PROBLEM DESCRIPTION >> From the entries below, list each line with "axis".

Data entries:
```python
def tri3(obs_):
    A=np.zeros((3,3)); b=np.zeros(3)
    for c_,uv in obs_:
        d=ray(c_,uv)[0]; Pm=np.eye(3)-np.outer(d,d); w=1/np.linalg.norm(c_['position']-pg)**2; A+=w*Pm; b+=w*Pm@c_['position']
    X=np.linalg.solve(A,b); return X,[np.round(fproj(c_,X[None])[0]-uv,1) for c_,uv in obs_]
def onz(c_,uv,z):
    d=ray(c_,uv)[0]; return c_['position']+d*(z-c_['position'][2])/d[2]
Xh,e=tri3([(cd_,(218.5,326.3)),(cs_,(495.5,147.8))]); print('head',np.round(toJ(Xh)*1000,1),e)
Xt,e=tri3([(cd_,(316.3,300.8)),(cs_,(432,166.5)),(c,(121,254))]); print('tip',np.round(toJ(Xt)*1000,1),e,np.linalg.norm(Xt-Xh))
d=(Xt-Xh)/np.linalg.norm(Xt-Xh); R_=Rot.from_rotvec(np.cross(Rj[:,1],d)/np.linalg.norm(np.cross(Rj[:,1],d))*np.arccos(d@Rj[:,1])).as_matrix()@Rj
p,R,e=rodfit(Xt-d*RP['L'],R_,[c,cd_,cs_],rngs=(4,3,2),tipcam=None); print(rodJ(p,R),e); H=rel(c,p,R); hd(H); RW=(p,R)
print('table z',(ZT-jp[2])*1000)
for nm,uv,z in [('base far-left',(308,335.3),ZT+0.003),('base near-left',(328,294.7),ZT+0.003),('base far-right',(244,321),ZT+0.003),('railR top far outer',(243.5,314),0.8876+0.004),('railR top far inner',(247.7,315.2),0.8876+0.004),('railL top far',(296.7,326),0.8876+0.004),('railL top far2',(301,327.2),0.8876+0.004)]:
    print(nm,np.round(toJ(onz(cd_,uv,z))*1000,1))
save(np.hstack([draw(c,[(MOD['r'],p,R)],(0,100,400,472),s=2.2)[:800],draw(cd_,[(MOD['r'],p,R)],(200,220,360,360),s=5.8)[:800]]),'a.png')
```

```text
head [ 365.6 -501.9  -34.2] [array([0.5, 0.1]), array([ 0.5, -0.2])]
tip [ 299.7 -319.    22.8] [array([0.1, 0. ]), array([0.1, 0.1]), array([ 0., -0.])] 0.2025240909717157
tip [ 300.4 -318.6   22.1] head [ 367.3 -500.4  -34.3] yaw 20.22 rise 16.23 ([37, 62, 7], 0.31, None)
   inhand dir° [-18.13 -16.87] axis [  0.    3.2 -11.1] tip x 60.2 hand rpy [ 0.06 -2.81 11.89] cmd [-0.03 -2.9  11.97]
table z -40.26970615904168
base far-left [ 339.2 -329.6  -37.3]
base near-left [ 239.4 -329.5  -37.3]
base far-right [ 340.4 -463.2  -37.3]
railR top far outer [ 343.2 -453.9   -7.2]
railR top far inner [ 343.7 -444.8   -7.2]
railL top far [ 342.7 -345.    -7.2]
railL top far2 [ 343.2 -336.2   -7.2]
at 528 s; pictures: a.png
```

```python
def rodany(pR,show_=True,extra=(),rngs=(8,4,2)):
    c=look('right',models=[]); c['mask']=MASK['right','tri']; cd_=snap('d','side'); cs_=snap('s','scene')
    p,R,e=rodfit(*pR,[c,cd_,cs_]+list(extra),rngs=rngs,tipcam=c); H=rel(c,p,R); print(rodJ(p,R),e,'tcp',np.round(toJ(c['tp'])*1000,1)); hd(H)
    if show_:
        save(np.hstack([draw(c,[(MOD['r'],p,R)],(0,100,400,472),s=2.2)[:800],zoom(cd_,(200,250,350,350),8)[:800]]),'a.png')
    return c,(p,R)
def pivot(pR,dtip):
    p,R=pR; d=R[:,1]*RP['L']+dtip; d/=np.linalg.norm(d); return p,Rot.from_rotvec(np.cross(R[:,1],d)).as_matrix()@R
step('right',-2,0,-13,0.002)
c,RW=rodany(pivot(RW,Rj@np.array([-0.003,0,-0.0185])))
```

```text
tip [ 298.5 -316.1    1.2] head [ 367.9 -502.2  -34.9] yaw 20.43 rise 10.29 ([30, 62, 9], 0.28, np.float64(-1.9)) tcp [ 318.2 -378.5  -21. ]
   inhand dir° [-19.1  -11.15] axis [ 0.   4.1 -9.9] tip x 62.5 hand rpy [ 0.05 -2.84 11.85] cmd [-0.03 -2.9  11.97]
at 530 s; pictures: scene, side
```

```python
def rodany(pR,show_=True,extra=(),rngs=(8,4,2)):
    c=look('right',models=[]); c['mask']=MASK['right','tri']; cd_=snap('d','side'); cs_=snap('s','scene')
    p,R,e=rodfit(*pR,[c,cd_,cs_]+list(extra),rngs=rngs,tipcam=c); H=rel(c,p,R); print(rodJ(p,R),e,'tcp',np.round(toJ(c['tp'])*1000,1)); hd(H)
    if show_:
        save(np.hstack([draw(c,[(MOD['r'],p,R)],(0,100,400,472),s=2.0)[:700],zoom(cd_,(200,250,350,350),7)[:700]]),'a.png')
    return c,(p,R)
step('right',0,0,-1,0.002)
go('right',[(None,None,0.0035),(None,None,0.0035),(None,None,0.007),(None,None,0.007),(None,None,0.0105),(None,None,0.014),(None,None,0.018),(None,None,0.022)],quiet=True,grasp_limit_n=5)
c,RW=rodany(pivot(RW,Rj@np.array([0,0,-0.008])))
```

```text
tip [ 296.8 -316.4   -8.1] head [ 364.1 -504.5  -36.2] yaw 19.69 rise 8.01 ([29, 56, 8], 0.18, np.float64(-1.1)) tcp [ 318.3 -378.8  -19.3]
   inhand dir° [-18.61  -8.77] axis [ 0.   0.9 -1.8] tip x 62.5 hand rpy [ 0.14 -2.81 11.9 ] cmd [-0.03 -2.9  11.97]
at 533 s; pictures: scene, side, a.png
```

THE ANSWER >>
   inhand dir° [-18.13 -16.87] axis [  0.    3.2 -11.1] tip x 60.2 hand rpy [ 0.06 -2.81 11.89] cmd [-0.03 -2.9  11.97]
   inhand dir° [-19.1  -11.15] axis [ 0.   4.1 -9.9] tip x 62.5 hand rpy [ 0.05 -2.84 11.85] cmd [-0.03 -2.9  11.97]
   inhand dir° [-18.61  -8.77] axis [ 0.   0.9 -1.8] tip x 62.5 hand rpy [ 0.14 -2.81 11.9 ] cmd [-0.03 -2.9  11.97]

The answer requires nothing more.